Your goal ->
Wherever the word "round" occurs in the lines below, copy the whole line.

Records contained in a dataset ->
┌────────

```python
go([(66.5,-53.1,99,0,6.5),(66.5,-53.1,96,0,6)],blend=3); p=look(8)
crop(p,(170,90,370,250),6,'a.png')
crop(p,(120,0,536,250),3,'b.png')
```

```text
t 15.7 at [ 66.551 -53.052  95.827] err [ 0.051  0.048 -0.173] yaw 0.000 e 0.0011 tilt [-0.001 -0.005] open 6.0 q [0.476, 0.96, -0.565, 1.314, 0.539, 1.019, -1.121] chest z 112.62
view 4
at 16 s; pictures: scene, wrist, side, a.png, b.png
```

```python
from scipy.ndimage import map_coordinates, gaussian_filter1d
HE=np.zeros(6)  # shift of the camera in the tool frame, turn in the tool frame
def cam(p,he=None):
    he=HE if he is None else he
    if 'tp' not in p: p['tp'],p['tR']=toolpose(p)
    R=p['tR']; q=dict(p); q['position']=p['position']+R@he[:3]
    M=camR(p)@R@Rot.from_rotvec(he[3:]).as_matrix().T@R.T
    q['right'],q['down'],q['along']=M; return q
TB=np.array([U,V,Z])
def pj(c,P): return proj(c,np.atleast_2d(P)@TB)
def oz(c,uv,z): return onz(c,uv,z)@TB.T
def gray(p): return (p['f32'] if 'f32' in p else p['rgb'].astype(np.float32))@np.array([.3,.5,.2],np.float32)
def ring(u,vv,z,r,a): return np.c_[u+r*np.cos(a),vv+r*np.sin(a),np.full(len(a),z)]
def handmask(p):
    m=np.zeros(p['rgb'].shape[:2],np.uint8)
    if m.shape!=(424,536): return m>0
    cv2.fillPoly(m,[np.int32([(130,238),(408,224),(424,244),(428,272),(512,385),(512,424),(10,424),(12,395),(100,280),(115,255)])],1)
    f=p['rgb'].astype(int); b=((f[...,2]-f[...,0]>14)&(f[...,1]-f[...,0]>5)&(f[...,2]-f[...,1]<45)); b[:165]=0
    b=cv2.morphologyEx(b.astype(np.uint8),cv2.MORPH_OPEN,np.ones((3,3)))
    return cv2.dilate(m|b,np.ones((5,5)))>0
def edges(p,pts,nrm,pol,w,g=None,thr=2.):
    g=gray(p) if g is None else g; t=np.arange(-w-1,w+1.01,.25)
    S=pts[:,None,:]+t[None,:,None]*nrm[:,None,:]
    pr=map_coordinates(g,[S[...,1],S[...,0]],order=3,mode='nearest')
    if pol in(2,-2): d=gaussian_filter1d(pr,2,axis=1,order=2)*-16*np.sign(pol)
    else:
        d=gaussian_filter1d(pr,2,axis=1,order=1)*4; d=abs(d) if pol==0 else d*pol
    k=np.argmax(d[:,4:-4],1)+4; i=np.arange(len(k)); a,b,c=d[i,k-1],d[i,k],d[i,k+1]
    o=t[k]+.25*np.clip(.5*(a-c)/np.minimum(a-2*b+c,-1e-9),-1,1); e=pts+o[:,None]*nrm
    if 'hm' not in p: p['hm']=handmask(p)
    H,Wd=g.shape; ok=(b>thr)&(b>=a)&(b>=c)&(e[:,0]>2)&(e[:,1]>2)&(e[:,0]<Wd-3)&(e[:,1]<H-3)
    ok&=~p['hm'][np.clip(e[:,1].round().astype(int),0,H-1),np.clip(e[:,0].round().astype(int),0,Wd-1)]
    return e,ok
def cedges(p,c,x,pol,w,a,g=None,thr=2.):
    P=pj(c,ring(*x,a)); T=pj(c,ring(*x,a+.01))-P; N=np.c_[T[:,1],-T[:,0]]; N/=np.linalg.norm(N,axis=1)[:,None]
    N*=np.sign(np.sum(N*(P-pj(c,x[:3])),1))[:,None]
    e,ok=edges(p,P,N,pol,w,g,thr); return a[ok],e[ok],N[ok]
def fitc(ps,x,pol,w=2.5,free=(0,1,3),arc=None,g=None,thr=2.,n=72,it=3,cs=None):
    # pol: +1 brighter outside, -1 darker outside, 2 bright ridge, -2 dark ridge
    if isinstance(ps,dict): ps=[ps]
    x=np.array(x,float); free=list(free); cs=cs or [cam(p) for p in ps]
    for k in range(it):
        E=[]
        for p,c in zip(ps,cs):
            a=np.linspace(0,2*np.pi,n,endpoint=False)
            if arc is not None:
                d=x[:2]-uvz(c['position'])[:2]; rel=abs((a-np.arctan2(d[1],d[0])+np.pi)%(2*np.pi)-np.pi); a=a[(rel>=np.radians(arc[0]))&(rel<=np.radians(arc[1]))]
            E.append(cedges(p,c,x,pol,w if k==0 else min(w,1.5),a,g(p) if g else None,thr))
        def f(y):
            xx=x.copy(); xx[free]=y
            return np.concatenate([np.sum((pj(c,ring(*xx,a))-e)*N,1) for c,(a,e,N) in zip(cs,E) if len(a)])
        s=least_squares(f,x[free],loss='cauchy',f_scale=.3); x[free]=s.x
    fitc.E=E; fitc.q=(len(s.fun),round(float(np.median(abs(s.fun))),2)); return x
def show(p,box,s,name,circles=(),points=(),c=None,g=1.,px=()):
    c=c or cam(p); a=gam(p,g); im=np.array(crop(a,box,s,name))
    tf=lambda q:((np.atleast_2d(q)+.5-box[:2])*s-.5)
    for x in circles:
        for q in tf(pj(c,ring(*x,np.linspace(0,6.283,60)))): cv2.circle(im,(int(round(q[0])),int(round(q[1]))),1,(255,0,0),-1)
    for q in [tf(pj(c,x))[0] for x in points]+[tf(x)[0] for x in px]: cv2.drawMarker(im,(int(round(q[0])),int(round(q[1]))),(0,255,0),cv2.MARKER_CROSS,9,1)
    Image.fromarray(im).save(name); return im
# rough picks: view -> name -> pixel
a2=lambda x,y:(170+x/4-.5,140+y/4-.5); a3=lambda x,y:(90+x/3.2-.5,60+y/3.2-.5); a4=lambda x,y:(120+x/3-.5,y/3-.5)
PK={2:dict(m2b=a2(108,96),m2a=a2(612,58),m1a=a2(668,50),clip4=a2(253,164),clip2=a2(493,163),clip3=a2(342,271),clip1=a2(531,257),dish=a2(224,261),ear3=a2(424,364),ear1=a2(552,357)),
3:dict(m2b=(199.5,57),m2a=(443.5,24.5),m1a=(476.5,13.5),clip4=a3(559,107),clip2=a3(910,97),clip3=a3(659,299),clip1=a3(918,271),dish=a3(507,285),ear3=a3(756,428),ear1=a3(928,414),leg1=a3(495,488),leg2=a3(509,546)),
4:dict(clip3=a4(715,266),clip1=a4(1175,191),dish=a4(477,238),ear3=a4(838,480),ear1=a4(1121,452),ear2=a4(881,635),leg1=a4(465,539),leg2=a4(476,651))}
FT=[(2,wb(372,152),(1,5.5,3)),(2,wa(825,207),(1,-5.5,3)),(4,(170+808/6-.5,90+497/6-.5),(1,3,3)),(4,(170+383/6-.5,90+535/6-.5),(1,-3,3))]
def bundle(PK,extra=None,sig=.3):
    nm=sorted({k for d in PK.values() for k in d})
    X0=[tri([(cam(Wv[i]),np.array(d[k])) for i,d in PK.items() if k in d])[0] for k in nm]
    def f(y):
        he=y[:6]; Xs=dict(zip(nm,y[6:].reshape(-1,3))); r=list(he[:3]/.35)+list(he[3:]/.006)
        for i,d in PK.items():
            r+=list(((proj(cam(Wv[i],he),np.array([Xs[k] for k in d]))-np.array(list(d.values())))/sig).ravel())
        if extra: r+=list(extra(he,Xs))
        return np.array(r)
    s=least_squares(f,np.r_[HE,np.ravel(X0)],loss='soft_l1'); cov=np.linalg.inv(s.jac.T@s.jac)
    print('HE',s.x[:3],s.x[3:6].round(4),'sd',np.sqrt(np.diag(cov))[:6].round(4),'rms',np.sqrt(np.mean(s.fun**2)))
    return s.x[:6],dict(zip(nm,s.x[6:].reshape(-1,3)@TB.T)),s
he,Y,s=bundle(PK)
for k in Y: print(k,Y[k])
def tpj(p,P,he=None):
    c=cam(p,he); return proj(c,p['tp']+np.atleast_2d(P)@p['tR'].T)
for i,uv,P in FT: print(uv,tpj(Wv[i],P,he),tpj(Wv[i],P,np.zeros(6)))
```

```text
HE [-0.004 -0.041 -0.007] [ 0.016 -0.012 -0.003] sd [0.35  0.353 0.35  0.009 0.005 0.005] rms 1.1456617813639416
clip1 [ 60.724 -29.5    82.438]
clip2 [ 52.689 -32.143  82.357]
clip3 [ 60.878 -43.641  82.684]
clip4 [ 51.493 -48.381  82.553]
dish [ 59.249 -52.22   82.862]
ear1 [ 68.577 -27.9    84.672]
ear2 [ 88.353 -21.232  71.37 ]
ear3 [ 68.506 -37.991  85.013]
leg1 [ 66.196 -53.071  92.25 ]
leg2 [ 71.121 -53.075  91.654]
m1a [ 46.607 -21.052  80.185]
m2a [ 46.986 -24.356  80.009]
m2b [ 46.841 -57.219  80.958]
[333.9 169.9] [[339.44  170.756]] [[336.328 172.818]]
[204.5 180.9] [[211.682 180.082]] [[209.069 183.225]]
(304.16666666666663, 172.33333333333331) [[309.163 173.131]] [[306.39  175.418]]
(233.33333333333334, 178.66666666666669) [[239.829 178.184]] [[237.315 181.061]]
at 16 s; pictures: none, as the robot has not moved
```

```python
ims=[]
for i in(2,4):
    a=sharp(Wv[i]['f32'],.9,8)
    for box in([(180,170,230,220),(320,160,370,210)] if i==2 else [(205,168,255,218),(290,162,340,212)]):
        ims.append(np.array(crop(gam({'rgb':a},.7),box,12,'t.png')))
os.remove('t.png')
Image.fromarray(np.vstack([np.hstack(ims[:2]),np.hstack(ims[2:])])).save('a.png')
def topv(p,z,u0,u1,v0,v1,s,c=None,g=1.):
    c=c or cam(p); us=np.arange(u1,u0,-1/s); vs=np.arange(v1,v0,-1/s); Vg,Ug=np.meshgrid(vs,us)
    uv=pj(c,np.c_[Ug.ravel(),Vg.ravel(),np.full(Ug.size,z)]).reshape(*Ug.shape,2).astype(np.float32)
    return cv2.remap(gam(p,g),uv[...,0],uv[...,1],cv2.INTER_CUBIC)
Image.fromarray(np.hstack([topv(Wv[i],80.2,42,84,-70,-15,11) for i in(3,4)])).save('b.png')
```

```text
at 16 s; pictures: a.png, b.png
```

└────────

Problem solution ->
    ok&=~p['hm'][np.clip(e[:,1].round().astype(int),0,H-1),np.clip(e[:,0].round().astype(int),0,Wd-1)]
    fitc.E=E; fitc.q=(len(s.fun),round(float(np.median(abs(s.fun))),2)); return x
        for q in tf(pj(c,ring(*x,np.linspace(0,6.283,60)))): cv2.circle(im,(int(round(q[0])),int(round(q[1]))),1,(255,0,0),-1)
    for q in [tf(pj(c,x))[0] for x in points]+[tf(x)[0] for x in px]: cv2.drawMarker(im,(int(round(q[0])),int(round(q[1]))),(0,255,0),cv2.MARKER_CROSS,9,1)
    print('HE',s.x[:3],s.x[3:6].round(4),'sd',np.sqrt(np.diag(cov))[:6].round(4),'rms',np.sqrt(np.mean(s.fun**2)))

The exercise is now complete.